No. No, no, no. I lived by my sword. I couldn’t be paralyzed. I couldn’t.

A word surfaced from somewhere within the recesses of my memory. Hemorrhage. Hemorrhage inside the skull was called intracranial. I knew this. I knew it was bad. I just couldn’t fight through the headache to what it meant.

A door swung open and a woman stuck her head in. “Doolittle?”

Doolittle turned his chair toward her and the look on his face said he would bite her head off if she were within reach. Serious business.

“Trisha asked if you could spare a minute for some paperwork.”

“If Trisha wants to see me, she can come down here.” His voice had a snap to it.

The woman withdrew and shut the door.

The other man said something I didn’t quite catch in an unfamiliar voice. I blinked, desperately trying to bring him into focus. Curran. What the hell was wrong with me?

“There is nothing I can do,” Doolittle answered, his voice stern. “The MRI showed multiple microbleeds. The small vessels inside her brain exploded. They sealed themselves almost immediately, which is why you’re not cradling a corpse right now, and her body began to magically heal, but the damage was done. She should be dead. If it were anybody else, they would be dead, but she is too damn stubborn to die. There is nothing I can do right now. Until the magic comes up, my only option is to manage the symptoms. I’m monitoring her blood pressure. I’m administering mannitol to keep the swelling under control and anticonvulsants so she doesn’t seize again. And I need to be doing all that and you need to be somewhere else. Did I not give you something to do?”

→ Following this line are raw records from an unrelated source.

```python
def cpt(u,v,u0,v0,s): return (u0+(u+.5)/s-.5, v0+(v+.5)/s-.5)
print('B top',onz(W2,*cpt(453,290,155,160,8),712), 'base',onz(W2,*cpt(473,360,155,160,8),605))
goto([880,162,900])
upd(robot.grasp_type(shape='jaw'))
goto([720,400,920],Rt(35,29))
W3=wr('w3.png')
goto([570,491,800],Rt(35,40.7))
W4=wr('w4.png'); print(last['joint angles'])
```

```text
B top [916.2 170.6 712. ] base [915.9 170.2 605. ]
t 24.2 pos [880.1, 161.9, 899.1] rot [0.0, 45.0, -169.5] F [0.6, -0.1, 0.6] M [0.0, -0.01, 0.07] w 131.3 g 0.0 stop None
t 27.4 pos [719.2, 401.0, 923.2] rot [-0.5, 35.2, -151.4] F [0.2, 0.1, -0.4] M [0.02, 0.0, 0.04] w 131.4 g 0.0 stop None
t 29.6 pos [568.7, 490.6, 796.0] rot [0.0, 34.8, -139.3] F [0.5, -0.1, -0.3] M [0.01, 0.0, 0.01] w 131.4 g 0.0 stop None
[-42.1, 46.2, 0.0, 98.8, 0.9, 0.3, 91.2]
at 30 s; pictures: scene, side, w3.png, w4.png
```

“What if she stops breathing again?”

“If her internal respiratory drive mechanism is affected, I will put her on a ventilator. Go away.”

Curran glanced at me. I blinked and then he was by my bed. “Kate. Baby.”

I still didn’t recognize his voice.

“Say something.”

I opened my mouth. No words came out.

“Curran,” Doolittle growled. “Move.”

Curran slid to the side, and Doolittle in his chair took Curran’s place.

“Can you hear me?” Doolittle asked, pronouncing the words slowly. “Blink once if yes.”

I blinked.

“Your MRI shows ruptures in multiple small blood vessels in your brain,” Doolittle said, his voice calm.

I was bleeding in my brain, I couldn’t move, I had difficulty talking. The symptoms lined up like links in a chain. I opened my mouth. Concentrate. You can do it. One sound at a time.